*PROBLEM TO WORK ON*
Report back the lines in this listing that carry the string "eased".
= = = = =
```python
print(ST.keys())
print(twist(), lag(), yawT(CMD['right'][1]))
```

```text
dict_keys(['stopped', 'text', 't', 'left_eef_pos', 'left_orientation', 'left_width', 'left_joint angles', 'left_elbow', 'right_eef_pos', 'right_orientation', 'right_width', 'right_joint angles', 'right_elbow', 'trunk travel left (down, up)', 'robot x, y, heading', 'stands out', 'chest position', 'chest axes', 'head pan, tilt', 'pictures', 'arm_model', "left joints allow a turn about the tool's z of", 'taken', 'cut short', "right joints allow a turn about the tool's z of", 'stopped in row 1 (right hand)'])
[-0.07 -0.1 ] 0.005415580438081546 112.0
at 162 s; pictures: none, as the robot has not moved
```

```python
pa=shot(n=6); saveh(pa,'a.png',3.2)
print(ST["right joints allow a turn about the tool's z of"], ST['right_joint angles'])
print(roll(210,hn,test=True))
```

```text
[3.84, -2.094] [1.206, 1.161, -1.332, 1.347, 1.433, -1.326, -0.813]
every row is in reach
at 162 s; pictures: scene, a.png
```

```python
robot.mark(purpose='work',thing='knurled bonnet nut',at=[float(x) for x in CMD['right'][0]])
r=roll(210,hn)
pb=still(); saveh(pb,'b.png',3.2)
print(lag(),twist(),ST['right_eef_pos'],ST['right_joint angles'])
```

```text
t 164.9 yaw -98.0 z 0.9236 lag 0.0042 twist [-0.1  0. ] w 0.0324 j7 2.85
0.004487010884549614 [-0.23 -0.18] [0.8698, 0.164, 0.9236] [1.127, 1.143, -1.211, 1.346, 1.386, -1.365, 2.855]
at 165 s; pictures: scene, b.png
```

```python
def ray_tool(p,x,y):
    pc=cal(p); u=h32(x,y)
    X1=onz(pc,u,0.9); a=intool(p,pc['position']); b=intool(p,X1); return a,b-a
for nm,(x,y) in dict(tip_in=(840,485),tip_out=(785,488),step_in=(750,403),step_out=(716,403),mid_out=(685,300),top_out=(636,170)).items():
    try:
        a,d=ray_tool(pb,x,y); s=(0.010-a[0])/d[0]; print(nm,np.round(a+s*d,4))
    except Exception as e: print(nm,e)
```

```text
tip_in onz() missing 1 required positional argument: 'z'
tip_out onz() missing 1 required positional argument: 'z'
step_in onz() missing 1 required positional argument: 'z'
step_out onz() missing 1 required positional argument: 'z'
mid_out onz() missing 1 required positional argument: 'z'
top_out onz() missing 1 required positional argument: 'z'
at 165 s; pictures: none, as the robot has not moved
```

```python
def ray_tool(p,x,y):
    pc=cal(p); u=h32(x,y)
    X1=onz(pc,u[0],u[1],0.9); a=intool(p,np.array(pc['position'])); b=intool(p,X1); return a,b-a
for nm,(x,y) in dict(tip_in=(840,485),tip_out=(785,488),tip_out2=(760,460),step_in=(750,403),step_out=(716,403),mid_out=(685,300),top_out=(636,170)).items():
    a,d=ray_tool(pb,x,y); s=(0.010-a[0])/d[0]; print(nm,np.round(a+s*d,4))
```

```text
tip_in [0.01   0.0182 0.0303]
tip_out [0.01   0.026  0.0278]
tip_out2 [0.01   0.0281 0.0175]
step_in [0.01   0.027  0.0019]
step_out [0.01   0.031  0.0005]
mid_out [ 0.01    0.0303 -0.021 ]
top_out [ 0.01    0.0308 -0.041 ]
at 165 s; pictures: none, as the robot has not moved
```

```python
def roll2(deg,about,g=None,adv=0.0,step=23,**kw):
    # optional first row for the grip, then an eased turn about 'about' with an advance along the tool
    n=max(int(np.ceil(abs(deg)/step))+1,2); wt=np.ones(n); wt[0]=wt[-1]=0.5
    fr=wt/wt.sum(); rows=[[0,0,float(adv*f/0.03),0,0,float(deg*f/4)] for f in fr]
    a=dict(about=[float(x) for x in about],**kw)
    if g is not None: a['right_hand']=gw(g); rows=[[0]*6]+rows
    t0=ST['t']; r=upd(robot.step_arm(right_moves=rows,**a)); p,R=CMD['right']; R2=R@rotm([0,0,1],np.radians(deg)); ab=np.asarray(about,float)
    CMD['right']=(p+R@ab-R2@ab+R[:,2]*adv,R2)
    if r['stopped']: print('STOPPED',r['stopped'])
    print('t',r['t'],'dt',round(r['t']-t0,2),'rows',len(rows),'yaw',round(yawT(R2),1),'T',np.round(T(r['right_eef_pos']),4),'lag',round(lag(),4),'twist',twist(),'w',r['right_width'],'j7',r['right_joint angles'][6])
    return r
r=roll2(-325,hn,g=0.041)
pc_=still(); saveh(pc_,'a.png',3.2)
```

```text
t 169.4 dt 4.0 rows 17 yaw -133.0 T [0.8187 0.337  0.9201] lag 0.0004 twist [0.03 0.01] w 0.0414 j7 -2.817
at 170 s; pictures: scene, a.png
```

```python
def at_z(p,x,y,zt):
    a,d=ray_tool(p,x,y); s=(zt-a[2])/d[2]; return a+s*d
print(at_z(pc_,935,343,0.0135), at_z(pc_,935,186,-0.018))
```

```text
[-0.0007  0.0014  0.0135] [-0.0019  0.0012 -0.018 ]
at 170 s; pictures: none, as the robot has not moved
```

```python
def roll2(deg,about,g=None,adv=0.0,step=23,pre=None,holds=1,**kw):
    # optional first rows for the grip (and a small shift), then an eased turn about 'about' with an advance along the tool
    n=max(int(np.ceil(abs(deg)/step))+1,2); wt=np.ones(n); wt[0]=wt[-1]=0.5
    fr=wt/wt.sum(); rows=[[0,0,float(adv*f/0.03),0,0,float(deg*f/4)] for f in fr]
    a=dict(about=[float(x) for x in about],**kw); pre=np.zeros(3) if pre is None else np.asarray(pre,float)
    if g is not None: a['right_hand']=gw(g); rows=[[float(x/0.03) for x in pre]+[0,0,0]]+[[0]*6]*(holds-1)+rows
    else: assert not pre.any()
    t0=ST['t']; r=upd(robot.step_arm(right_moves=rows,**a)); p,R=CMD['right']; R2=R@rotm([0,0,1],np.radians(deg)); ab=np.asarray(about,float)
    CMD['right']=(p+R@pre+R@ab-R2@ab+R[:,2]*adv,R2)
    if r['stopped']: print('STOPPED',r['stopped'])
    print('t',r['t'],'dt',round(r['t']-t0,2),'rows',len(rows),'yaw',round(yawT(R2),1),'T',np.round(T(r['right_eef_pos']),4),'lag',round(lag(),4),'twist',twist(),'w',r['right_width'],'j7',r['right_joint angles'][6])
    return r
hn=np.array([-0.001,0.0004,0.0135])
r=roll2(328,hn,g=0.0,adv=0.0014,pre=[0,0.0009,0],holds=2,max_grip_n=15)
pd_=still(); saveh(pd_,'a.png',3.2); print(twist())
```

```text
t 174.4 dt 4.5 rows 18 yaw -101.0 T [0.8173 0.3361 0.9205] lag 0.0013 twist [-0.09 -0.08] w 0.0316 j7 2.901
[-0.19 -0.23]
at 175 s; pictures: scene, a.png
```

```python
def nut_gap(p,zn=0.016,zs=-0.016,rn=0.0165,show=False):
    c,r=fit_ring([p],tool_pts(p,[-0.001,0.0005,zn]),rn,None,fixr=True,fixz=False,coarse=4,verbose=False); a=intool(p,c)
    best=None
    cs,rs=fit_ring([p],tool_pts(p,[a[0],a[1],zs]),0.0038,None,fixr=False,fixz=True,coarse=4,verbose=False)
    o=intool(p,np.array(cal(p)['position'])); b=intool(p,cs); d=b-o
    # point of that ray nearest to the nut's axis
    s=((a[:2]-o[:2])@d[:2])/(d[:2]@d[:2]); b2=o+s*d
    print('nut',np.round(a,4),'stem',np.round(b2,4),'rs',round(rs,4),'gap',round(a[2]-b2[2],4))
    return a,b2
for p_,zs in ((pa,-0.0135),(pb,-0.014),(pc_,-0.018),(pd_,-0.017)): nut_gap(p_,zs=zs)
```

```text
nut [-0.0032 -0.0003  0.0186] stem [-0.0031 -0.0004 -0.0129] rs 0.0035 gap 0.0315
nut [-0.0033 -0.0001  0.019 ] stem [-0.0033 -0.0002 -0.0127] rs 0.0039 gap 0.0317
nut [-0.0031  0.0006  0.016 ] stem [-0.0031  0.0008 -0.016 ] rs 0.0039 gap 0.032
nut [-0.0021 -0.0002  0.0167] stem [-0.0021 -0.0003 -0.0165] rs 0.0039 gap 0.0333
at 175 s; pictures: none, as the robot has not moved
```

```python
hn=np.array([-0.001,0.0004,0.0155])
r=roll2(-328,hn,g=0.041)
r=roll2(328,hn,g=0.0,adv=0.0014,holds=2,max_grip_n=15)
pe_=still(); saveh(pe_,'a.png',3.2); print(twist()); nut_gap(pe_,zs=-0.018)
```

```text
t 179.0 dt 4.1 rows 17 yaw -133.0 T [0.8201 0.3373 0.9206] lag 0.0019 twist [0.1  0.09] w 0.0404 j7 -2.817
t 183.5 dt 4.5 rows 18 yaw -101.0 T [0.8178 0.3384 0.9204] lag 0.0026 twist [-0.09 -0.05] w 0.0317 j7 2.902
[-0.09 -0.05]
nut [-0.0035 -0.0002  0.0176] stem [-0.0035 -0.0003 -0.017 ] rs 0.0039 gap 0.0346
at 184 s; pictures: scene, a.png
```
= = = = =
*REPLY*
    # optional first row for the grip, then an eased turn about 'about' with an advance along the tool
    # optional first rows for the grip (and a small shift), then an eased turn about 'about' with an advance along the tool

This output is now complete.